The first vasculature of the developing vertebrate embryo forms by assembly of endothelial cells into simple tubes from clusters of mesodermal angioblasts. Maturation of this vasculature involves remodeling, pruning and investment with mural cells. Hedgehog proteins are part of the instructive endodermal signal that triggers the assembly of the first primitive vessels in the mesoderm. A combination of genetic and in vitro culture methods was used to investigate the role of hedgehogs and their targets in murine extraembryonic vasculogenesis. Bmps, in particular Bmp4, are crucial for vascular tube formation, Bmp4 expression in extraembryonic tissues requires the forkhead transcription factor Foxf1, and the role of hedgehog proteins in this process is to activate Foxf1 expression in the mesoderm.
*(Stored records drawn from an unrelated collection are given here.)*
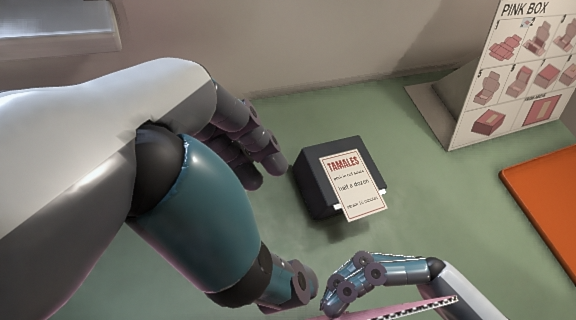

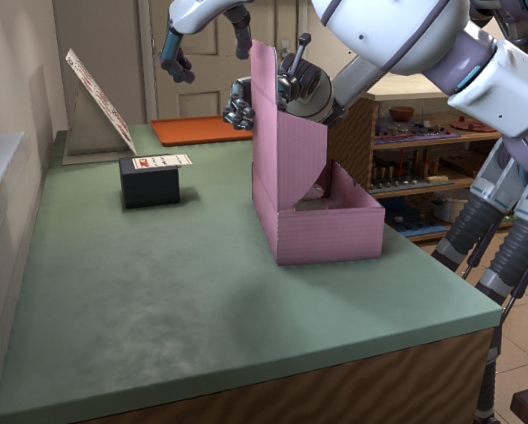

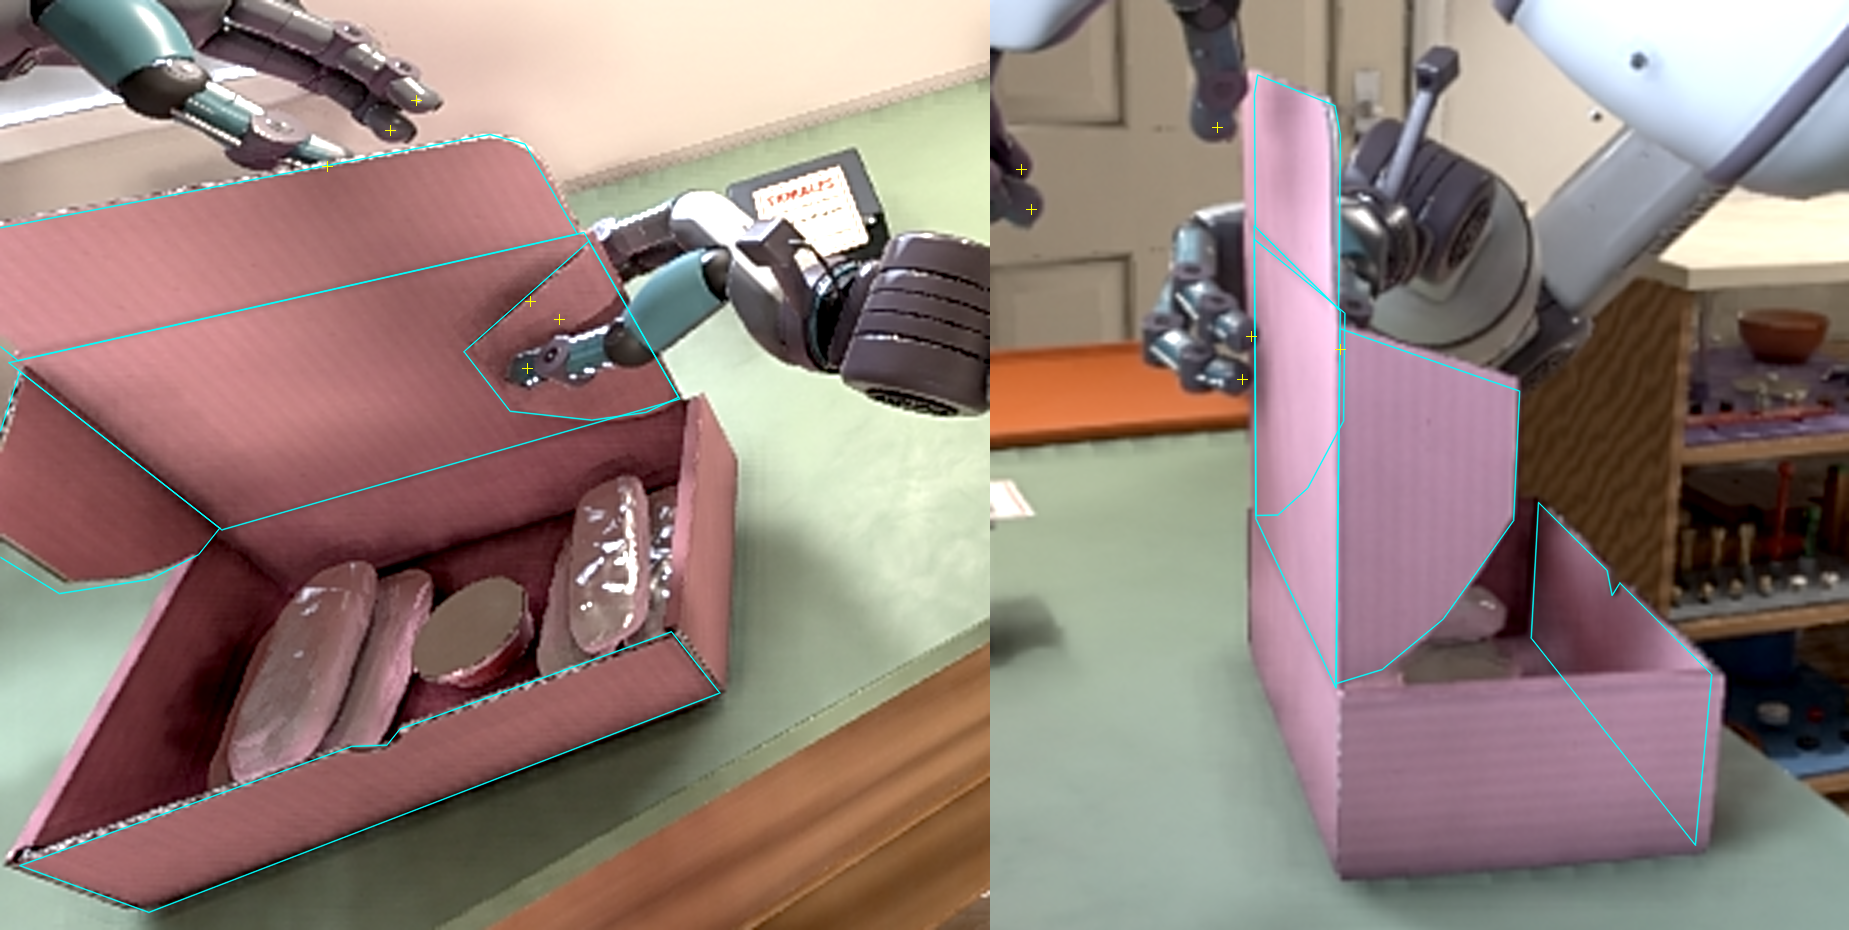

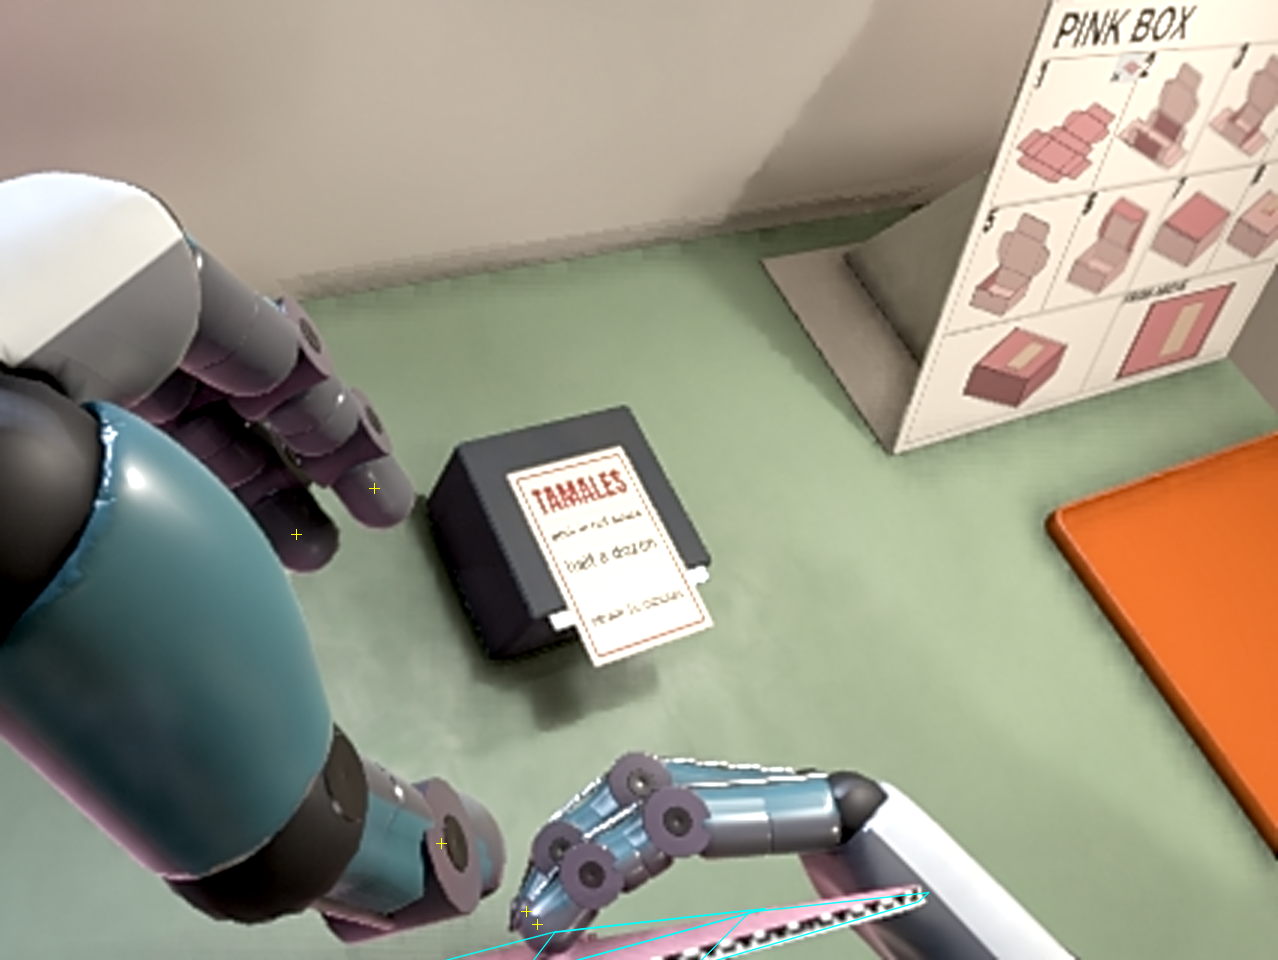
In the allantois. genetic disruption of hedgehog signaling (Smo-/-) has no effect on Foxf1 expression, and neither Bmp4 expression nor vasculogenesis are disturbed. By contrast, targeted inactivation of Foxf1 leads to loss of allantoic Bmp4 and vasculature. In vitro, the avascular Foxf1-/- phenotype can be rescued by exogenous Bmp4, and vasculogenesis in wild-type tissue can be blocked by the Bmp antagonist noggin. Hedgehogs are required for activation of Foxf1, Bmp4 expression and vasculogenesis in the yolk sac. However, vasculogenesis in Smo-/- yolk sacs can be rescued by exogenous Bmp4, consistent with the notion that the role of hedgehog signaling in primary vascular tube formation is as an activator of Bmp4, via Foxf1 (Astorga, 2006).